When I started, there were 33 récoltant-manipulant Champagnes exported to the United States, and last year—I saw the numbers—there were 186. Clearly a lot of people swept through a door that I was holding open. That made me feel really good. I don’t think there are all that many strongly deserving growers who don’t export to the U.S. at this point. And there is another collateral benefit for which I am far from the only person responsible. You know that with Peter Liem living in Champagne and Brad Baker doing ChampagneWarrior.com and Antonio Galloni writing about Champagne for The Wine Advocate on a regular basis, there is now a discussion about Champagne that has effectively made it more difficult for the big houses to keep their secrets; they’ve had to increase both quality and access to information.

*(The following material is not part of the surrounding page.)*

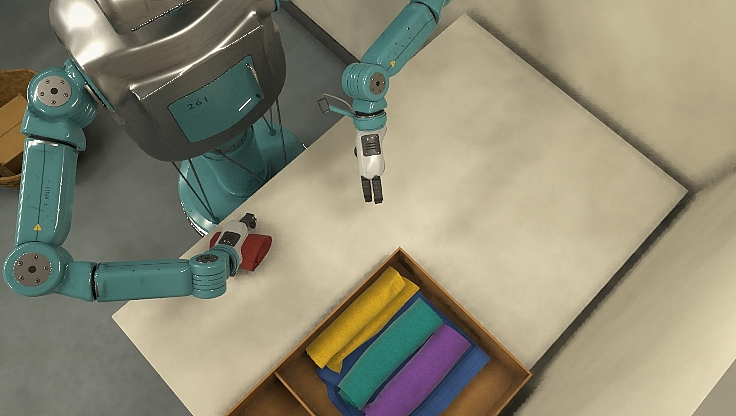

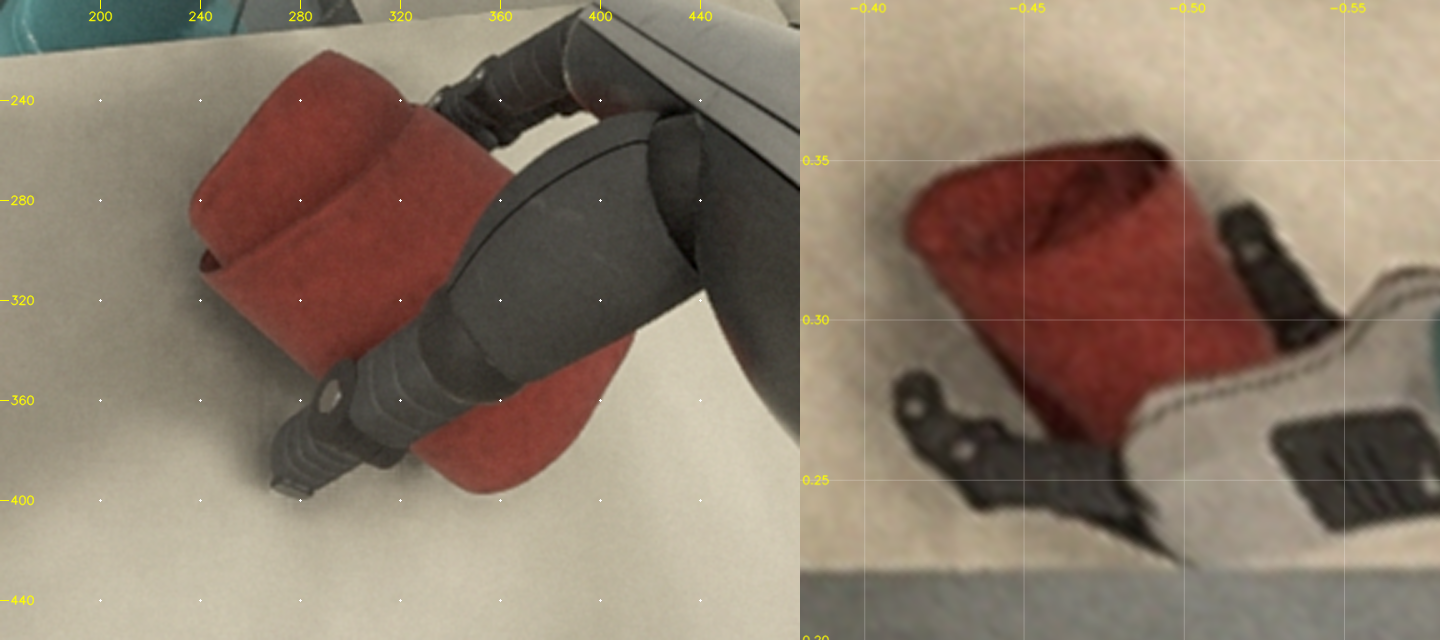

That’s a nice thing to see, too, but I think Peter and Brad and Josh Raynolds and Richard Juhlin, for example, play larger roles than I do.
Do you see the movement continuing to grow?
I do see this interest continuing to grow, though I don’t see the market share ever being more than about 5%, because there are not that many good growers. But 5% would be a really nice, sustainable market share. It would provide a healthy volume of business for a small producer who doesn’t, after all, have all that much wine to send over, and I think it would ensure peaceful coexistence; ultimately, I think the big houses would be able to live with it. But the grower Champagne movement has been the most gratifying thing that I’ve done, because the story was really fun; people liked telling it, people liked selling it, and right now it’s the motor that runs our business, 14 years later. It’s a tremendously successful part of my portfolio—something about which I have very mixed feelings.
But you made a major change in Champagne. You should be proud of it.
Thank you for saying so. I’m happy about it; I’m not proud of it. Pride is a very seductive temptation for me and thus one that it’s best to keep my distance from. I’m absolutely astounded and happy that I’ve been able to deliver attention and love and good business to these producers. That’s fantastically meaningful to me. I love this bonhomie and this sense of shared pleasure in tweaking our noses a bit at the big guys. But there is a part of me that is a little angry about it, and here’s why. The Champagne story is no more interesting than the German wine story or the Austrian wine story, but it has been markedly more successful than those of Germany or Austria have been, simply because it took place in France. I will give you a vivid example of what I mean. Very few people know that in the Mosel Valley, there are more than 1 million ungrafted vines that are 65 years old or older; many of them are at least 100 years old. If that were the case in Spain or Italy or France, wine writers would be swarming over the story like fruit flies on an overripe banana, but because it’s happening in Germany, no one knows. And the reason is that there is an underlying contempt for Germany; people basically assume that nothing that happens there can possibly be as important as anything that happens in these places that we care so much more about. So that’s why there’s a little edge of frustration or anger to my feeling about the success we’ve had with Champagne. I’d just like to say to people that in these other places with the weird umlauts in the words, there is just as much cool stuff happening, and you might consider paying attention.
These are hard things to say because you don’t want to sound ungrateful, and I’m not by any means ungrateful. It is an incredible privilege to do this work and be successful at it—to wake up each morning and never have the feeling, “Oh, hell, I have to go to work today.” My customers are outstanding. They’re wonderful, beautiful, astonishing people who make it possible for me to live this amazing, privileged life. But that being said, there is this sort of underlying assumption that Germany is beneath consideration. I don’t know why it is; it’s just one of those things. I think it’s death by umlauts.
And there is no red wine to speak of.
Yes, but that is a very trendy story now. Everyone wants to glom onto the German Pinot Noirs because they want to be the first kids on the block who’ve got 20 German Pinot Noirs on their list. Not many years ago, you could buy Riesling clippings from the nurseries in Germany for about 0.2 euros per vine, but the Dornfelder clippings were 0.9 euros per vine, and there was a year-and-a-half waiting list for them. And now acres and acres of vines are producing wine that no one wants to buy.
What’s your general philosophy of winemaking?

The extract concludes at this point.